Monday, February 15, 2021

Fujifilm iterates on Object Archive

Fujifilm, a key player in secondary storage, introduced Object Archive (OA) version 2 during the recent IT Press Tour. Object Archive is the name used in north America and elsewhere the product is promoted as Software-Defined Tape. This difference could explained some difficulties for prospects and partners to approach the solution as they need to learn this first.

Let's refresh our readers on Object Archive. In just a few words we can say that the product is an on-premises object storage solution exposing S3 connected to tape libraries to address long term archiving needs leveraging tape as a passive media.

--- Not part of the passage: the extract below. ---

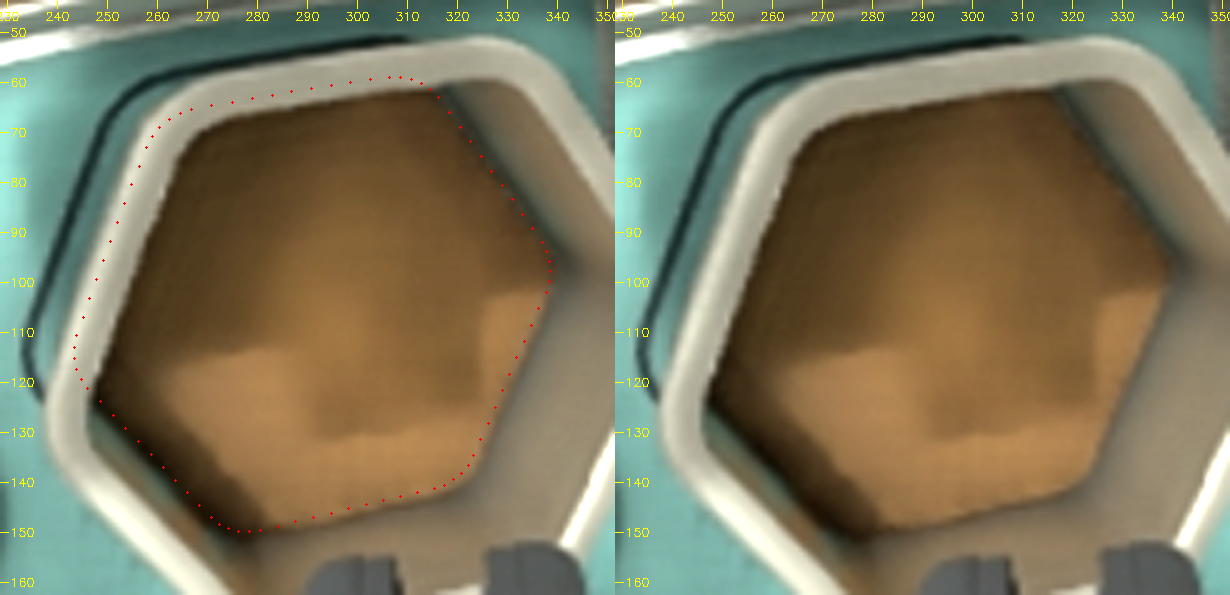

OA operates as a gateway, cache, S3 and tape server and can be aligned with what VTL did in the past in the industry. VTL is dead or almost dead as it was a resistance to the wave of disk-based deduplication model for backup. VTL illustrated perfectly the shift needed for tape to archive and above all deep archive.

OA supports tape libraries equipped of LTO-7, LTO-8, IBM TS1160 and soon LTO-9.

As 1 copy of data is not enough even if tape is a reliable media, 2 copies are a minimum and are included in the Fujifilm OA subscription. We expect the tape server engine will offer RAIT or ECoT (Erasure Coding on Tape) to reduce tape consumption, increase efficiency and tolerates more errors. Of course it requires at least 3 tape drives.

The product also introduced a new tape format named Open Tape Format aka OTFormat to better support tape and align objects to the media.

By default, the air gap is obvious with such model as tape could be physically separated and never touched by a propagating ransomware.

This version 2 illustrates that the market adoption of OA requires strong partnerships especially for S3 to S3 to tape and Fujifilm picks leaders like Cloudian, Caringo or NetApp StorageGRID. These players represent strong vendors shown in the last Coldago Map 2020 for Object Storage. At the same time, the team recognize they also need to be compatible and integrated with horizontal data management and they pick Starfish and Tiger Technology. I'm surprised to not see Hammerspace, Komprise, Point Software and Systems, StrongBox Data, Data Dynamics, QStar or Versity. Especially StrongBox Data and QStar as they're listed on the Fujifilm Data Management Solutions for North America as you can see on this image below.


This is strange but I understand it's a work in progress at least we hope. These partnerships are key to penetrate the market as many of them are already deployed and OA must be validated with all of these.

OA targets vertical use cases essentially around deep archive and/or active archive. The company keeps the same pricing model introduced with version 1.

Fujifilm confirms that object storage occupies a major role today, especially its S3 access method, and tape as long term storage residence. We'll see how this solution will be adopted by the market.